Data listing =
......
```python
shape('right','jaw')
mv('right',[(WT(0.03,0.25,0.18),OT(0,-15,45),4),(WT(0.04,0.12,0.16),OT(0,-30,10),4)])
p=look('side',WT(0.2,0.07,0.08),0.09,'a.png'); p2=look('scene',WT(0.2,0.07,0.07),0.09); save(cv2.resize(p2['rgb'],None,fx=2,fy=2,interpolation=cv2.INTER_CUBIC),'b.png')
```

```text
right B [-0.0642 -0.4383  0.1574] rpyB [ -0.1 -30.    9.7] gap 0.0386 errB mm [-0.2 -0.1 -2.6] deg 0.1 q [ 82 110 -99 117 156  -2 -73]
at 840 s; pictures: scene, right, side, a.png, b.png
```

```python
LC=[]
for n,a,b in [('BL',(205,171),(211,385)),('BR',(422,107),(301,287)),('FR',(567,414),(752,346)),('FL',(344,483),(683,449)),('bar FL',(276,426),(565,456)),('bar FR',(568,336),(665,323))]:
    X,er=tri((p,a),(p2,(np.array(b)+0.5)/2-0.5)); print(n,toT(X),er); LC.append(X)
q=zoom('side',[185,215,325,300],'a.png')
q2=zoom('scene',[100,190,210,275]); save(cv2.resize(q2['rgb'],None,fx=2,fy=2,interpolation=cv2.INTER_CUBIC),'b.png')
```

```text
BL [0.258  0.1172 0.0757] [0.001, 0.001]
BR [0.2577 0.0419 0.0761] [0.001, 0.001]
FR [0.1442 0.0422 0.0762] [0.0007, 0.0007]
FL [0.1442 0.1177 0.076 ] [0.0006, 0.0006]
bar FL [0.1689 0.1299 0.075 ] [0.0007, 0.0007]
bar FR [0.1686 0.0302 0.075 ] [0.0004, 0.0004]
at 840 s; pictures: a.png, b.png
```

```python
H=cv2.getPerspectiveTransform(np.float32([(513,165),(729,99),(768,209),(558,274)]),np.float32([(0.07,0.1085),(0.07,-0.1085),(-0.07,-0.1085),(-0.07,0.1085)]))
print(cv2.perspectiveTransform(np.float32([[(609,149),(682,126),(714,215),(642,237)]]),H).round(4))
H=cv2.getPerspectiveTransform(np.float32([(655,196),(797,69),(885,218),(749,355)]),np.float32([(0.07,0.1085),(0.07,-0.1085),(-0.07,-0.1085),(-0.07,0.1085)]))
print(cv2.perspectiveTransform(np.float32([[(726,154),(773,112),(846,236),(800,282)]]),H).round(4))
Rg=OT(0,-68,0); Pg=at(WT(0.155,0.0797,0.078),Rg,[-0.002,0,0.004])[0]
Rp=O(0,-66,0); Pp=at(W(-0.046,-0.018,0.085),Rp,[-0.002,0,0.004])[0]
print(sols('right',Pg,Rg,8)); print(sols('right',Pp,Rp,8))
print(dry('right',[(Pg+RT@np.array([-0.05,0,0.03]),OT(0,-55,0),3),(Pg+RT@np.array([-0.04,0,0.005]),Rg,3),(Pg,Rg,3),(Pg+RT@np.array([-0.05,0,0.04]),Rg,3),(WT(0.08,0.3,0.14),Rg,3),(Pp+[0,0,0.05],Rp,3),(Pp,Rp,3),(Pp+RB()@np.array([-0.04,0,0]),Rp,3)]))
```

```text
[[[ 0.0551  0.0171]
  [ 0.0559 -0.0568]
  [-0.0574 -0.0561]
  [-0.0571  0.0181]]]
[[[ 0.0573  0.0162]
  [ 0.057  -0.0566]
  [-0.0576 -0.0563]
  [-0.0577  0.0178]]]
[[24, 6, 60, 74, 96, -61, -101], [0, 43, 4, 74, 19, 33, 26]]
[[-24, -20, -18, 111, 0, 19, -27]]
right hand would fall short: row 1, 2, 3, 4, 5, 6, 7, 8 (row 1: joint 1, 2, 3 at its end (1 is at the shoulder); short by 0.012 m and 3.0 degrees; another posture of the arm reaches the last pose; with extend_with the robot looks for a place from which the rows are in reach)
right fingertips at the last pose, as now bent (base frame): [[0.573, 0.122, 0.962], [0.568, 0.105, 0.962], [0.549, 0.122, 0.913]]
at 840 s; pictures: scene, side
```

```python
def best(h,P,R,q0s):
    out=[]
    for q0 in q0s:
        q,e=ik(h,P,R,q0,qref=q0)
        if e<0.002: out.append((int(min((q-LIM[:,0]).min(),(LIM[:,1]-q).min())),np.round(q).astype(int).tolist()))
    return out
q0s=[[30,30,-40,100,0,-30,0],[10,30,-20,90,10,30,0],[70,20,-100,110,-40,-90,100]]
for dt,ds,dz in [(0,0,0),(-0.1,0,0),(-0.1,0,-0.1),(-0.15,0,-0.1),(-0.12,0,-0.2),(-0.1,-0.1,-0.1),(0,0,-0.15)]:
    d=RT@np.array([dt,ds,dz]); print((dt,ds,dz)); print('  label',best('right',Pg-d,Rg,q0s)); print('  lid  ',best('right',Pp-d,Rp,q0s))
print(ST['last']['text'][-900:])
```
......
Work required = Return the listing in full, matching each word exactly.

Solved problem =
```python
shape('right','jaw')
mv('right',[(WT(0.03,0.25,0.18),OT(0,-15,45),4),(WT(0.04,0.12,0.16),OT(0,-30,10),4)])
p=look('side',WT(0.2,0.07,0.08),0.09,'a.png'); p2=look('scene',WT(0.2,0.07,0.07),0.09); save(cv2.resize(p2['rgb'],None,fx=2,fy=2,interpolation=cv2.INTER_CUBIC),'b.png')
```

```text
right B [-0.0642 -0.4383  0.1574] rpyB [ -0.1 -30.    9.7] gap 0.0386 errB mm [-0.2 -0.1 -2.6] deg 0.1 q [ 82 110 -99 117 156  -2 -73]
at 840 s; pictures: scene, right, side, a.png, b.png
```

```python
LC=[]
for n,a,b in [('BL',(205,171),(211,385)),('BR',(422,107),(301,287)),('FR',(567,414),(752,346)),('FL',(344,483),(683,449)),('bar FL',(276,426),(565,456)),('bar FR',(568,336),(665,323))]:
    X,er=tri((p,a),(p2,(np.array(b)+0.5)/2-0.5)); print(n,toT(X),er); LC.append(X)
q=zoom('side',[185,215,325,300],'a.png')
q2=zoom('scene',[100,190,210,275]); save(cv2.resize(q2['rgb'],None,fx=2,fy=2,interpolation=cv2.INTER_CUBIC),'b.png')
```

```text
BL [0.258  0.1172 0.0757] [0.001, 0.001]
BR [0.2577 0.0419 0.0761] [0.001, 0.001]
FR [0.1442 0.0422 0.0762] [0.0007, 0.0007]
FL [0.1442 0.1177 0.076 ] [0.0006, 0.0006]
bar FL [0.1689 0.1299 0.075 ] [0.0007, 0.0007]
bar FR [0.1686 0.0302 0.075 ] [0.0004, 0.0004]
at 840 s; pictures: a.png, b.png
```

```python
H=cv2.getPerspectiveTransform(np.float32([(513,165),(729,99),(768,209),(558,274)]),np.float32([(0.07,0.1085),(0.07,-0.1085),(-0.07,-0.1085),(-0.07,0.1085)]))
print(cv2.perspectiveTransform(np.float32([[(609,149),(682,126),(714,215),(642,237)]]),H).round(4))
H=cv2.getPerspectiveTransform(np.float32([(655,196),(797,69),(885,218),(749,355)]),np.float32([(0.07,0.1085),(0.07,-0.1085),(-0.07,-0.1085),(-0.07,0.1085)]))
print(cv2.perspectiveTransform(np.float32([[(726,154),(773,112),(846,236),(800,282)]]),H).round(4))
Rg=OT(0,-68,0); Pg=at(WT(0.155,0.0797,0.078),Rg,[-0.002,0,0.004])[0]
Rp=O(0,-66,0); Pp=at(W(-0.046,-0.018,0.085),Rp,[-0.002,0,0.004])[0]
print(sols('right',Pg,Rg,8)); print(sols('right',Pp,Rp,8))
print(dry('right',[(Pg+RT@np.array([-0.05,0,0.03]),OT(0,-55,0),3),(Pg+RT@np.array([-0.04,0,0.005]),Rg,3),(Pg,Rg,3),(Pg+RT@np.array([-0.05,0,0.04]),Rg,3),(WT(0.08,0.3,0.14),Rg,3),(Pp+[0,0,0.05],Rp,3),(Pp,Rp,3),(Pp+RB()@np.array([-0.04,0,0]),Rp,3)]))
```

```text
[[[ 0.0551  0.0171]
  [ 0.0559 -0.0568]
  [-0.0574 -0.0561]
  [-0.0571  0.0181]]]
[[[ 0.0573  0.0162]
  [ 0.057  -0.0566]
  [-0.0576 -0.0563]
  [-0.0577  0.0178]]]
[[24, 6, 60, 74, 96, -61, -101], [0, 43, 4, 74, 19, 33, 26]]
[[-24, -20, -18, 111, 0, 19, -27]]
right hand would fall short: row 1, 2, 3, 4, 5, 6, 7, 8 (row 1: joint 1, 2, 3 at its end (1 is at the shoulder); short by 0.012 m and 3.0 degrees; another posture of the arm reaches the last pose; with extend_with the robot looks for a place from which the rows are in reach)
right fingertips at the last pose, as now bent (base frame): [[0.573, 0.122, 0.962], [0.568, 0.105, 0.962], [0.549, 0.122, 0.913]]
at 840 s; pictures: scene, side
```

```python
def best(h,P,R,q0s):
    out=[]
    for q0 in q0s:
        q,e=ik(h,P,R,q0,qref=q0)
        if e<0.002: out.append((int(min((q-LIM[:,0]).min(),(LIM[:,1]-q).min())),np.round(q).astype(int).tolist()))
    return out
q0s=[[30,30,-40,100,0,-30,0],[10,30,-20,90,10,30,0],[70,20,-100,110,-40,-90,100]]
for dt,ds,dz in [(0,0,0),(-0.1,0,0),(-0.1,0,-0.1),(-0.15,0,-0.1),(-0.12,0,-0.2),(-0.1,-0.1,-0.1),(0,0,-0.15)]:
    d=RT@np.array([dt,ds,dz]); print((dt,ds,dz)); print('  label',best('right',Pg-d,Rg,q0s)); print('  lid  ',best('right',Pp-d,Rp,q0s))
print(ST['last']['text'][-900:])
```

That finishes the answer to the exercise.